Mais c’est encore l’Inde qui m’a le plus marqué. L’ambiance, les contrastes, la rue, les fêtes, les situations… Plus qu’un pays, c’est une véritable civilisation que l’on découvre là-bas ; et c’est bien ce qui a captivé et attiré mon œil. Je n’y suis pas retourné depuis les années 80 et je me demande bien ce que j’en penserais aujourd’hui. Dans un tout autre genre, j’ai adoré – et j’adore encore – New York. Comme un grand amour, en fait. Comme une compagne vers laquelle je suis revenu toute ma vie. Encore et toujours.

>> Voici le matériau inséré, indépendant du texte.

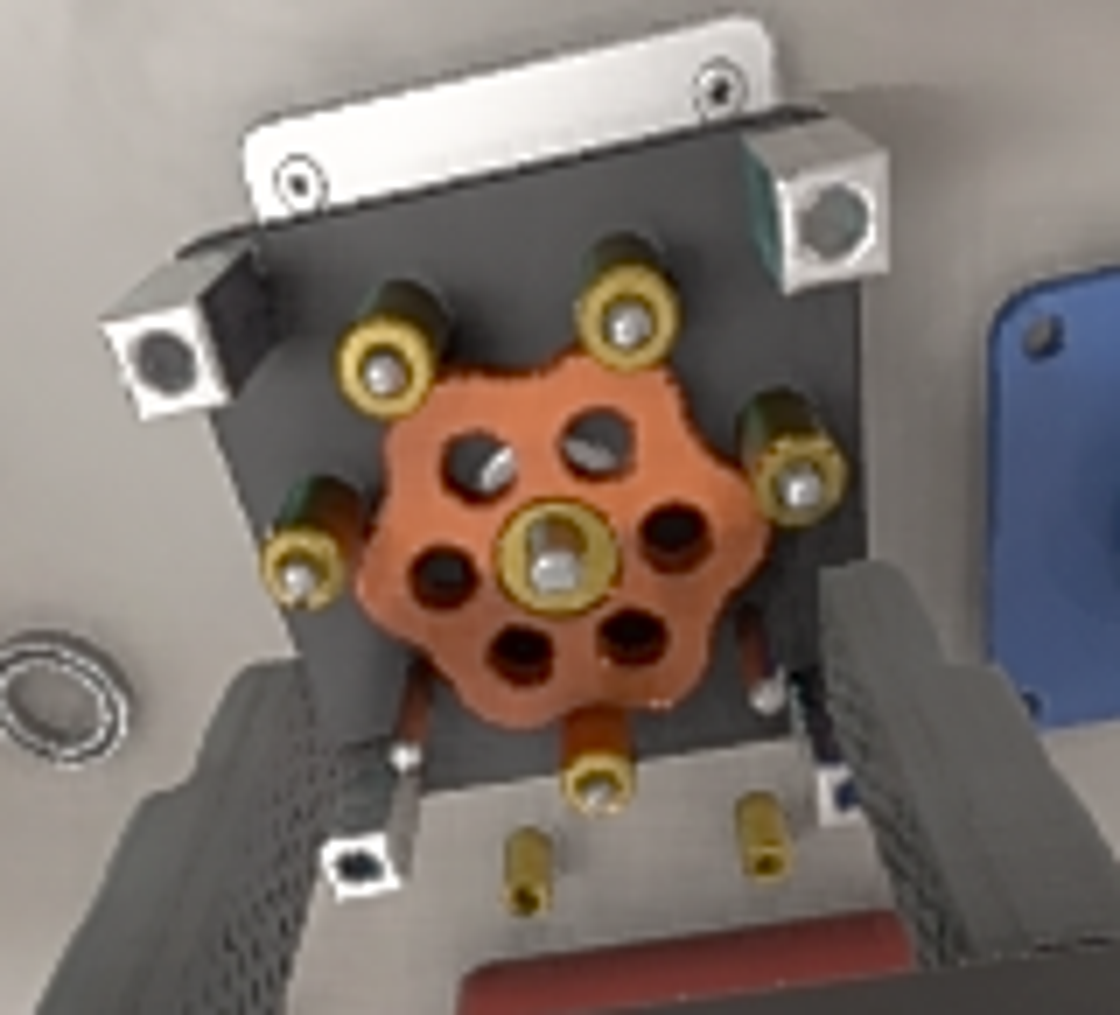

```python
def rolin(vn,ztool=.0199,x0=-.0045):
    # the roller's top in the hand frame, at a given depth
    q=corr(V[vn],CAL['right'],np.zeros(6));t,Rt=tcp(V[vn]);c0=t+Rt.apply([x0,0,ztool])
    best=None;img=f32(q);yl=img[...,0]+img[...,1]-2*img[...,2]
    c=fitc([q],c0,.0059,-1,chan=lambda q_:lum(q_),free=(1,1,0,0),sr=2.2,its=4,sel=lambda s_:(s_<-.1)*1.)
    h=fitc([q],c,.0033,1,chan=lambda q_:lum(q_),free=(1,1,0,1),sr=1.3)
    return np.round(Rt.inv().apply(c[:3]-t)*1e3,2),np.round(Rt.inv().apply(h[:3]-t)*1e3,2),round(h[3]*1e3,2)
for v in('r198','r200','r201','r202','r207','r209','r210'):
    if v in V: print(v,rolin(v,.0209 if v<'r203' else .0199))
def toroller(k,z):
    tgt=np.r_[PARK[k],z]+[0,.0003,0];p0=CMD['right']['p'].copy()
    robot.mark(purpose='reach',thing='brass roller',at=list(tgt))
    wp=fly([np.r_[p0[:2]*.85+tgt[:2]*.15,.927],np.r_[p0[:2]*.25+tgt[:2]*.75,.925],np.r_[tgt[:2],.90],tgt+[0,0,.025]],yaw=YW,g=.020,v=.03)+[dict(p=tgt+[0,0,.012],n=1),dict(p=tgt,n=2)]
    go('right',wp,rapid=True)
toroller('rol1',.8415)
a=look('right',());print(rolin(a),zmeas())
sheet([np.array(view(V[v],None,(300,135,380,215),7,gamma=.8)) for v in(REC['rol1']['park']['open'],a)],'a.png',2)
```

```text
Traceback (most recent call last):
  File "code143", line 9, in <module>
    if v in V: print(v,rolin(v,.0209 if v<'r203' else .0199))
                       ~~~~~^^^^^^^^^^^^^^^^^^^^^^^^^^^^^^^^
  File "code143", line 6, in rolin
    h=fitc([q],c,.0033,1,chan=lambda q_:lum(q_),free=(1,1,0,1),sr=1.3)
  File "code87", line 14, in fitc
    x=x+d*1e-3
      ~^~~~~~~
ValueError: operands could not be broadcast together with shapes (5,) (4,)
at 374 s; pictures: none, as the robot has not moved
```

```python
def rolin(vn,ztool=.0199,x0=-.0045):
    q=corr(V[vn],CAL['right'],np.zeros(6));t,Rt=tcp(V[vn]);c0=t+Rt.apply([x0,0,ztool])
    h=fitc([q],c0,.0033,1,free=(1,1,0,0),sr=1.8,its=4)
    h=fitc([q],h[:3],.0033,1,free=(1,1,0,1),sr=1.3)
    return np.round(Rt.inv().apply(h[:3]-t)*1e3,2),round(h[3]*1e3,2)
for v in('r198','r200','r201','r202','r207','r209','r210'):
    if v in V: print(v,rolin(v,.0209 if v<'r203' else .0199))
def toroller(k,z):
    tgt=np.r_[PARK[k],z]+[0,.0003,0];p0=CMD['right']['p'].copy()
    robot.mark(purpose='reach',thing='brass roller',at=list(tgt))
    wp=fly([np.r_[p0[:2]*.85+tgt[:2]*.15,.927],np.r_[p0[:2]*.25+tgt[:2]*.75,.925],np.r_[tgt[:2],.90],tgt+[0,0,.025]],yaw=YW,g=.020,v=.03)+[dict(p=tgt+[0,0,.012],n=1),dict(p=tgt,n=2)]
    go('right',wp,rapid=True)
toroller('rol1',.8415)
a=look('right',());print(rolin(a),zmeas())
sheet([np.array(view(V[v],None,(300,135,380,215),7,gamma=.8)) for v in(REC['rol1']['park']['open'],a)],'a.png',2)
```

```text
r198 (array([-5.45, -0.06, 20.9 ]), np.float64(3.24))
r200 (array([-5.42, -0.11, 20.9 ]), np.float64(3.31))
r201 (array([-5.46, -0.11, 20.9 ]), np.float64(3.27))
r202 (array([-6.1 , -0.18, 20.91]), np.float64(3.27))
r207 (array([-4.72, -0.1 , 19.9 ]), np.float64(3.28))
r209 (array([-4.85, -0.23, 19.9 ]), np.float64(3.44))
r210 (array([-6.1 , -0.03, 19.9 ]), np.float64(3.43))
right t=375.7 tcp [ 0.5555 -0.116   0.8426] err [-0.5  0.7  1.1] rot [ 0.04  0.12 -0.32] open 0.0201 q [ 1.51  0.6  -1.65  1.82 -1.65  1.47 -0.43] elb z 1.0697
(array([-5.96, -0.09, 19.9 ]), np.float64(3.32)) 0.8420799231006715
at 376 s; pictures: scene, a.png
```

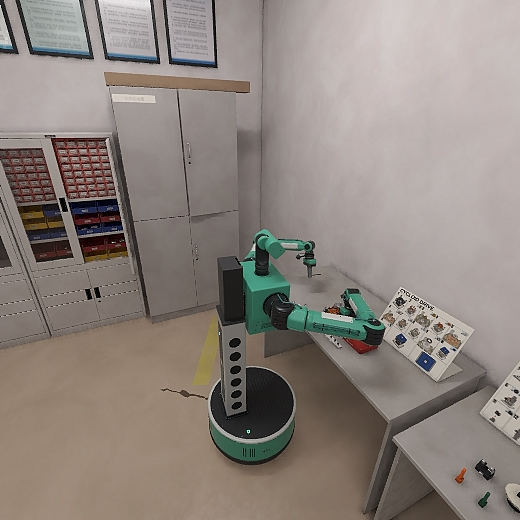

Mon travail est mon échappatoire. Ma profession est le voyage, où l’anodin y est sujet autant que l’exotisme. Avant tout, je veux comprendre la société que je découvre. Mes plus belles rencontres, je les ai faites lorsque j’ai pu échanger avec les autres. Grâce au langage, bien sûr ; mais aussi avec les expressions du visage, des mains, et parfois même en utilisant le dessin. Je me promène dans les lieux de vie : les marchés, les magasins, les jardins, les zoos…

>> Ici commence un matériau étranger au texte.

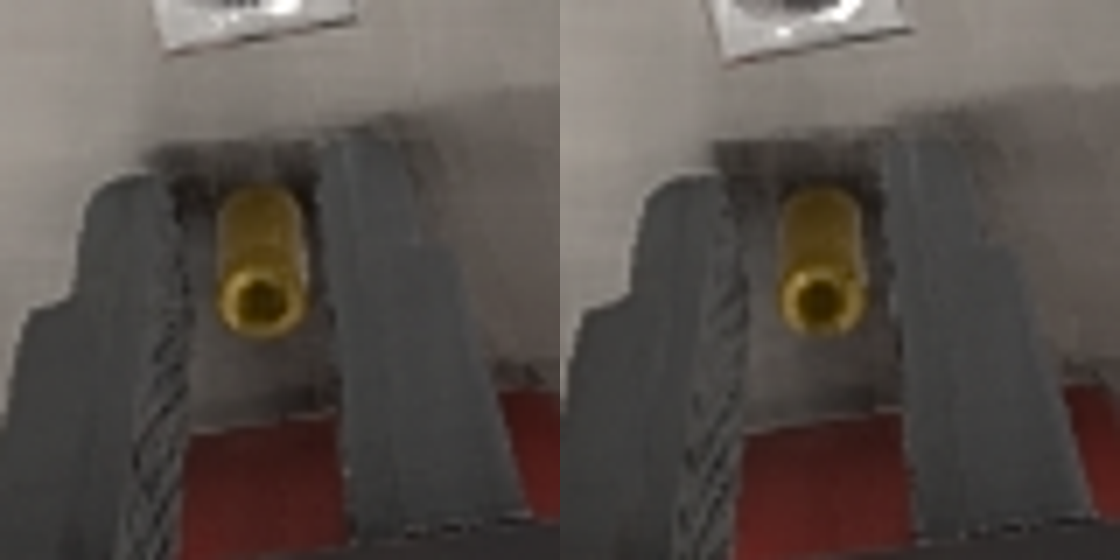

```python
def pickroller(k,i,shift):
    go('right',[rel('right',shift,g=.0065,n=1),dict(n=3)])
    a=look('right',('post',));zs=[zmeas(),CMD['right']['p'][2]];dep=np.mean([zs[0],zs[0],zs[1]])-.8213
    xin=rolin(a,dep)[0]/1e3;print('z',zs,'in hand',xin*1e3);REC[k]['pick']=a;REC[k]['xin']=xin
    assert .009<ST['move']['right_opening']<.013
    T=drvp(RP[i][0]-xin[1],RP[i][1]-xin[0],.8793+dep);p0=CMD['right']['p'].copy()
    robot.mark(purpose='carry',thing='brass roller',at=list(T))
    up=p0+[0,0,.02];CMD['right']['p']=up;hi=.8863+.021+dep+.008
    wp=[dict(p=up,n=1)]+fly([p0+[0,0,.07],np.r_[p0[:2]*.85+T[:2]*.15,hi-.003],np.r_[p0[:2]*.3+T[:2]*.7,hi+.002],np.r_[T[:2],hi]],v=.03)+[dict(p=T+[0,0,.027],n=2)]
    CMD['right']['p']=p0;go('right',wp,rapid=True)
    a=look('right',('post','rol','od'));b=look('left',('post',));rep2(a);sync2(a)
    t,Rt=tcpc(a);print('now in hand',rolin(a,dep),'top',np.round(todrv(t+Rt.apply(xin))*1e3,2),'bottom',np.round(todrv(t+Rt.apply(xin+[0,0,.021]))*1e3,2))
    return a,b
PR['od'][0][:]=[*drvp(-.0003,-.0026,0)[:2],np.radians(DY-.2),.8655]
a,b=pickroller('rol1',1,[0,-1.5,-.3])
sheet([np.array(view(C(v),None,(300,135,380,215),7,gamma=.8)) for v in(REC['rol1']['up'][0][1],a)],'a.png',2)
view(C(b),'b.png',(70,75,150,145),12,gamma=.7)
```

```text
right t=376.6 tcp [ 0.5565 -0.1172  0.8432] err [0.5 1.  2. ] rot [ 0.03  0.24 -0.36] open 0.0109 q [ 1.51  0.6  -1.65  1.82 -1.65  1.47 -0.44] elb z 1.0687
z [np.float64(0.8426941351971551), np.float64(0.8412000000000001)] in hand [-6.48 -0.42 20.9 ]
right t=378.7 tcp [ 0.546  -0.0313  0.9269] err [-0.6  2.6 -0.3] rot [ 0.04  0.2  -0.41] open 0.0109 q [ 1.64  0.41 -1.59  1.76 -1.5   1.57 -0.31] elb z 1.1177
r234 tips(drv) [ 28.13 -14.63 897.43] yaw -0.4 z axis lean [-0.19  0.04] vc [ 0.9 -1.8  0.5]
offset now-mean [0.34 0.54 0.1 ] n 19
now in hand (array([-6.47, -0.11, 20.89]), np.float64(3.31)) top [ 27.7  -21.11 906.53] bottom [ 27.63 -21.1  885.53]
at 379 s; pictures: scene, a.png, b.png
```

Je suis tout le temps à la recherche d’une image qui offre un décalage, comme une contradiction, quelque chose qui amène à plusieurs lectures et qui peut surprendre dans ses associations d’idées. Je m’immerge, en quelque sorte. Je me fonds dans le paysage. C’est pour cela que je n’ai pas une grande passion pour les hôtels de luxe. J’ai besoin d’un peu de distance, cette distance même qui me permet, au fond, d’être bien avec les gens. »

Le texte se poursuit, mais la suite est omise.